This event is designed for startups, scaleups and academics who are involved in the artificial intelligence or data science space. This event will be of particular interest to AI startups interested in hearing from Digital Catapult and IBM about deep learning frameworks.

Speakers

  • Chris Parsons – Machine Learning Developer Advocate at IBM
  • Mo Haghighi – Head of Developer Advocacy at IBM Europe

Use cases

Why GPUs matter for deep learning

We’ll delve into a worked example for recognising hand written digits, discuss the theory and the infrastructure limitations that make GPUs the platform for deep learning.

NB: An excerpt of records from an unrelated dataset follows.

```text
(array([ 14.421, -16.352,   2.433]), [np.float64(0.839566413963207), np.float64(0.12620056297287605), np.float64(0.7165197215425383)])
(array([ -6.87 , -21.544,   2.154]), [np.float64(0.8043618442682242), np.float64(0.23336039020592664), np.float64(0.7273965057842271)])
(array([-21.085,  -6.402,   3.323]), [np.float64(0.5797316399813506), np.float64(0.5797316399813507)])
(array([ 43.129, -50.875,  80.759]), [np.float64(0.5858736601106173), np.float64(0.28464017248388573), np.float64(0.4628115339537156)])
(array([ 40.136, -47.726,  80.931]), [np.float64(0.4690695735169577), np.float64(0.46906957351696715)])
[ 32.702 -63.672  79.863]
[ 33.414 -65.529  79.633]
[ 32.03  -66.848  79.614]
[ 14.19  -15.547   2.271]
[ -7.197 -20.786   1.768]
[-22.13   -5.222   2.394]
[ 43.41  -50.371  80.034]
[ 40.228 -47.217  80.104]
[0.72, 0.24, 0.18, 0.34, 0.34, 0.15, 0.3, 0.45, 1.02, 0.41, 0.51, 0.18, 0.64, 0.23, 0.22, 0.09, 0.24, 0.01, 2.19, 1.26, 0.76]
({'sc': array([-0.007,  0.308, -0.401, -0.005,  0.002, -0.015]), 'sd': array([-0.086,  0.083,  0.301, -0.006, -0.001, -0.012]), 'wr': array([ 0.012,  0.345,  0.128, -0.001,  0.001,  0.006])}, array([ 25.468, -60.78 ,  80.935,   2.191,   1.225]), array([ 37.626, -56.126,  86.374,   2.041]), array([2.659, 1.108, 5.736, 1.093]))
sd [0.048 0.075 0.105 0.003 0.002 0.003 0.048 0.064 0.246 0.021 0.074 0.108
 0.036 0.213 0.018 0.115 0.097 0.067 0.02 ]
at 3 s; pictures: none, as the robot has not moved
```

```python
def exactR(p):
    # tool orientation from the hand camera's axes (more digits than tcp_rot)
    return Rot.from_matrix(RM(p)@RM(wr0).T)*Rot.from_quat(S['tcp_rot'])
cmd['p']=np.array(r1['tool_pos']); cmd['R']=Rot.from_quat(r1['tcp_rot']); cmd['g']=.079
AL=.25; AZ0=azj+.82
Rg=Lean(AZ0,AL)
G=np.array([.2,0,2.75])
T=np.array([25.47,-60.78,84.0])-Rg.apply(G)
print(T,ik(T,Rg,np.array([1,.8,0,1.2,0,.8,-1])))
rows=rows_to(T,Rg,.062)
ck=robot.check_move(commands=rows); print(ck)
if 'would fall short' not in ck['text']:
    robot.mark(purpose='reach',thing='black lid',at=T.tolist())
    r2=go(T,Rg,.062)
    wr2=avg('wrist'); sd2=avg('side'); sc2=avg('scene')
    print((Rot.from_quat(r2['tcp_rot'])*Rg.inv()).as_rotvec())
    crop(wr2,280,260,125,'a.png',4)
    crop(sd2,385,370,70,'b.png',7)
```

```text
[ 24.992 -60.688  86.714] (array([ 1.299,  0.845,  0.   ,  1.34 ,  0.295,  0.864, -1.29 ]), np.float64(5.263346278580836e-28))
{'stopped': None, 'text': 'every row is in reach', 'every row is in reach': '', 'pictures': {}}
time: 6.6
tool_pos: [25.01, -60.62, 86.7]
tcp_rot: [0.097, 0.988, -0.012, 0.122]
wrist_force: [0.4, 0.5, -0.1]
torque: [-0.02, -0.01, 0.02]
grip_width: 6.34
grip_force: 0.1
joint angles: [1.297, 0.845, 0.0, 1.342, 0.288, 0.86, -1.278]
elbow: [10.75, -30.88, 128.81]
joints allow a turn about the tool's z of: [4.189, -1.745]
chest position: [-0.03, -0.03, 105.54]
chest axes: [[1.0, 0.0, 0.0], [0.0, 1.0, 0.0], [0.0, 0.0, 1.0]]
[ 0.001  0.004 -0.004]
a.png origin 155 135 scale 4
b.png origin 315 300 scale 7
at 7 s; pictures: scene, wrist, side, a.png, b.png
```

Working with big data – Going beyond a GPU

As we continually search for bigger and more complicated problems, the demands we place on the GPU continue to grow rapidly. So where next – how can we continue to build models and algorithms that scale as our data does or enable us to tackle even more intricate problems? In this session we’ll talk about the Open Source Large Model Support; IBM’s solution to the problem that enables TensorFlow, Caffe and PyTorch developers to overcome the GPU memory limitation and keep growing their deep learning workloads.

Style Transfer – Replicating Art with AI

We’ll discuss how Style Transfer can be used to take the “style” or visual effect from one image and apply it to another, mimicking the style of an artist. We’ll explore the theory behind the process, before getting hands on and running IBM’s Jupyter notebook in Watson Studio to perform Style Transfer on example images using the Watson Machine Learning service.